Space X and Elon Musk successfully achieve flight test with the Starship rocket – .

by time news

SpaceX launched its massive Starship rocket on Sunday in its boldest flight test to date, trapping the booster as it returned to the pad with mechanical arms.

Nearly 400 feet tall, Starship took off at dawn from the southern tip of Texas near the Mexican border. It arced over the Gulf of Mexico, like the four previous Starships, before being destroyed shortly after takeoff or sunk in the sea. The last one, in June, was the most successful to date, completing the flight without exploding.

This time, SpaceX founder and CEO Elon Musk upped the challenge and risk. The company landed the first stage booster on the platform from which it took off seven minutes earlier. The launch tower had monstrous metal arms, known as chopsticks, that caught the 71-meter booster as it descended.

“The tower has trapped the rocket!” Musk posted on X.

Company employees shouted with joy as the booster slowly dropped into the arms of the launch tower.

“Even in this day and age, what we just saw is magic,” he said. Dan Huot de SpaceX near the launch site. “I’m shaking right now.”


“People, this is a day that will go down in the engineering history books,” he added. Kate Tice, de SpaceX, from the company’s headquarters in Hawthorne, California.

This was the Starship test

The decision, made in real time and with a control manual, to attempt the landing depended on the flight director.
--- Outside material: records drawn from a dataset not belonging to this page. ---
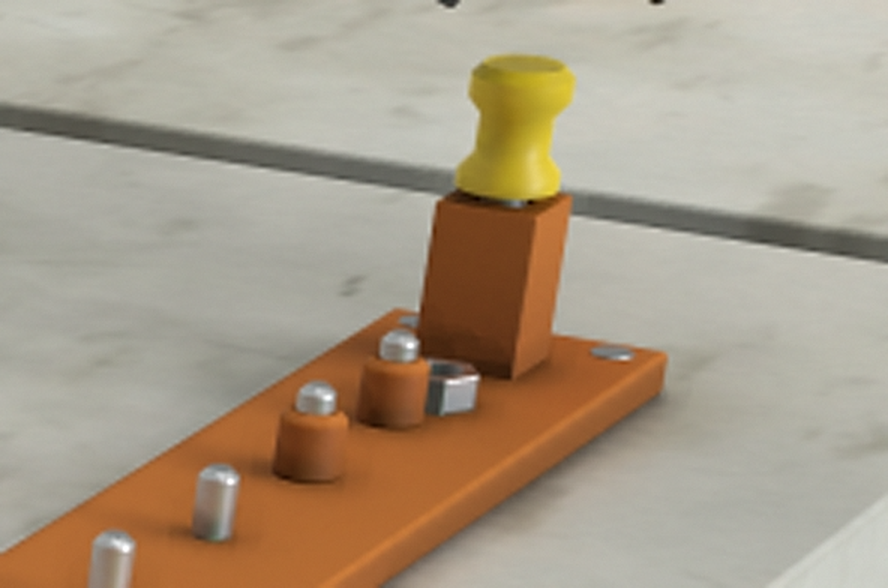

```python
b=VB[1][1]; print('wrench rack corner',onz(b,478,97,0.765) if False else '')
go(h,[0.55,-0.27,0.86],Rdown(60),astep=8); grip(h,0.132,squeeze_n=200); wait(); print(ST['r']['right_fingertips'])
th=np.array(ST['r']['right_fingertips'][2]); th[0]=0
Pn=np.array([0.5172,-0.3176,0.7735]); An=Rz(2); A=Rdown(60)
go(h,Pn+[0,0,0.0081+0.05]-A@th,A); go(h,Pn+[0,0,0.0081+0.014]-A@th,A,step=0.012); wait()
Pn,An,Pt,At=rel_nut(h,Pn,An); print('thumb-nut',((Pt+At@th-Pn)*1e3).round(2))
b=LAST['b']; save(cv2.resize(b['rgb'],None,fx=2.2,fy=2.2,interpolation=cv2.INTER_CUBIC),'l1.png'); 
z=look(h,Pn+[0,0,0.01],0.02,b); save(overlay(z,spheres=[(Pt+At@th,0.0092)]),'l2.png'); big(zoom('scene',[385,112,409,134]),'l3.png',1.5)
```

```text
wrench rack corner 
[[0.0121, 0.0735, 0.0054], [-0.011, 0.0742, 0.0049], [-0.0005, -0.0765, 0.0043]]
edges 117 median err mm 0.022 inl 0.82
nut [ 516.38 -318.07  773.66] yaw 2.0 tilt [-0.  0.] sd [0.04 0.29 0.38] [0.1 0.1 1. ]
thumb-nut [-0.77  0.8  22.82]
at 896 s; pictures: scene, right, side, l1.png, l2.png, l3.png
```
SpaceX said both the booster and the launch tower had to be in optimal and stable condition. If not, he would end up in the gulf like the previous ones. Everything was considered ready to catch him.
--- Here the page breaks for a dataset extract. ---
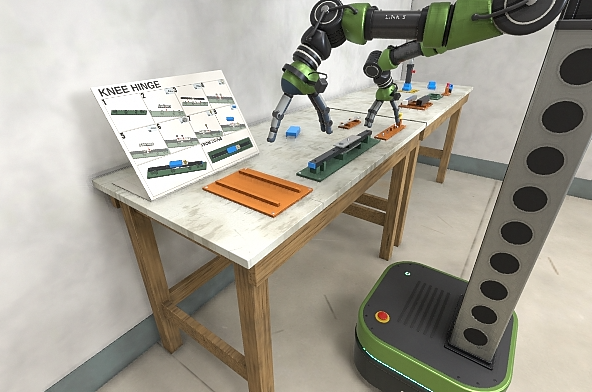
The retro looking stainless steel spaceship At the top it continued its course around the world once detached from the propellant, with the aim of a controlled splashdown in the Indian Ocean where it would sink to the bottom. The entire flight was anticipated to last just over an hour.

The June flight came close to finishing after pieces fell off. SpaceX improved the software and modified the heat shield, improving the thermal plates.

SpaceX has been recovering the first-stage boosters of its smaller Falcon 9 rockets for nine years, after carrying satellites and crews into orbit from Florida or California. But they land on floating platforms in the ocean or concrete slabs several kilometers from their launch pads, not on them.

Recycling Falcon boosters has accelerated the pace of launches and saved SpaceX millions of dollars. Musk intends to do the same with Starship, the largest and most powerful rocket built with 33 methane combustion engines in the booster alone. NASA has ordered two Starships to take astronauts to the moon this decade. SpaceX intends to use the Starship to send people and supplies to the moon and, eventually, Mars.